Author: Omaira Gill (Athens)
A Greek lawyer standing up for the rights of vulnerable groups such as refugees has found herself at the receiving end of police hostility. Omaira Gill reports from Athens.
On the afternoon of Sept. 27, 2016, several Syrian refugees aged between 13 to 16 were on their way to a cultural center to take part in a theatrical performance about their lives in Syria, carrying plastic toy guns as part of their costumes.
What happens next is disputed by Greek police. A police bike unit allegedly intercepted the children and took them into police custody at Omonia police station on suspicion of being members of an armed group. Two other Syrian refugees with them, aged 24 and 21, were also taken into custody.

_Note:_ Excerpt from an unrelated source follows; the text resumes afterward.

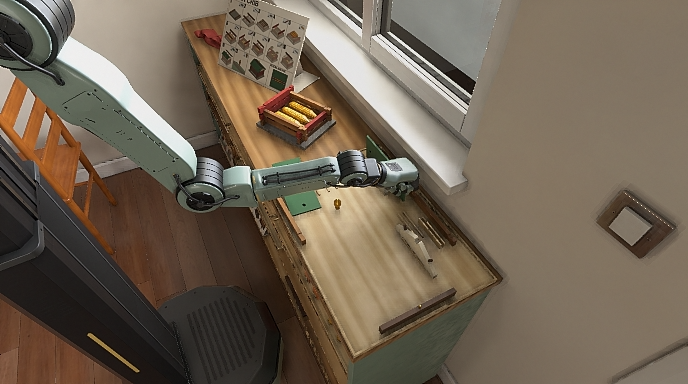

An activist began to highlight what was happening on Facebook, and human rights lawyer Electra Koutra was invited to become involved by assisting the parents and children in their reporting of what happened.

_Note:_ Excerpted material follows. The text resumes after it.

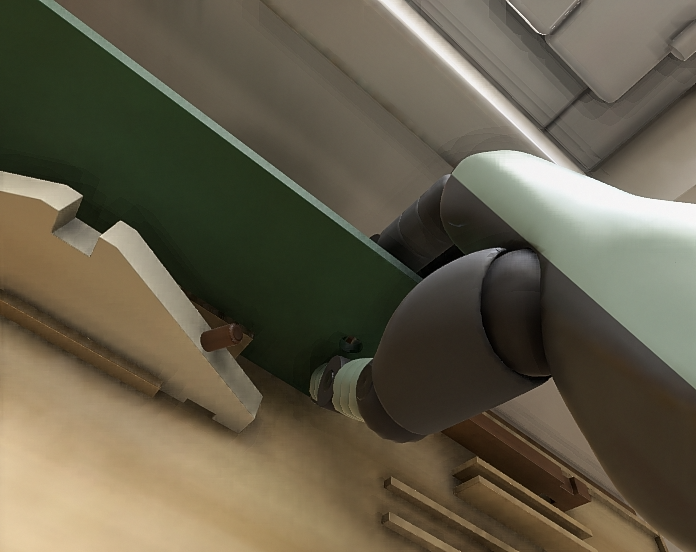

According to a statement on her own Facebook page, she said that the children were ill-treated by the police, separated from the adults, humiliated and forced to strip. When the youngest, aged 13, objected in tears to removing his underwear, he was thrown against a wall. They were forbidden from contacting their family members to let them know what was happening.
Sitting at her dinner table strewn with legal documents, she recalls what happened next. “I was prevented repeatedly from properly representing my clients. One child, who has received therapy for witnessing the torture of family members in Syria, was interviewed from 1:30 am until 4:30 am, not allowed contact with his father and me, despite the complaints we raised. Being forced to wait in the hall for hours in front of a guarded closed door, knowing that the rights of the child were being violated and not being able to do anything about it was a traumatic experience for me,” she told DW.
Her social media rant about the events went viral, prompting 21 questions in the Greek parliament while Amnesty International also got involved. It has since been reported by Greece’s Kathimerini newspaper that the police officers in question were part of a specialist anti-terrorism unit collaborating closely with the CIA and that their object of interest was the laptop carried by one of the adults.
The adults were questioned about ties to terrorist groups and it was reported that none of their papers were checked throughout the ordeal. When the parents of the children arrived to collect them, no verification was carried out to ensure they were the minors’ parents. The four officers who headed the assault have since been demoted.
In a statement released soon after the event by Amnesty International, the organisation’s Director for Europe, John Dalhuisen said: “The police must ensure that incidents such as those alleged must never take place. One key question they should ask is, ‘Would this have happened if five Greek children had been found carrying toy guns in the street in Athens?'”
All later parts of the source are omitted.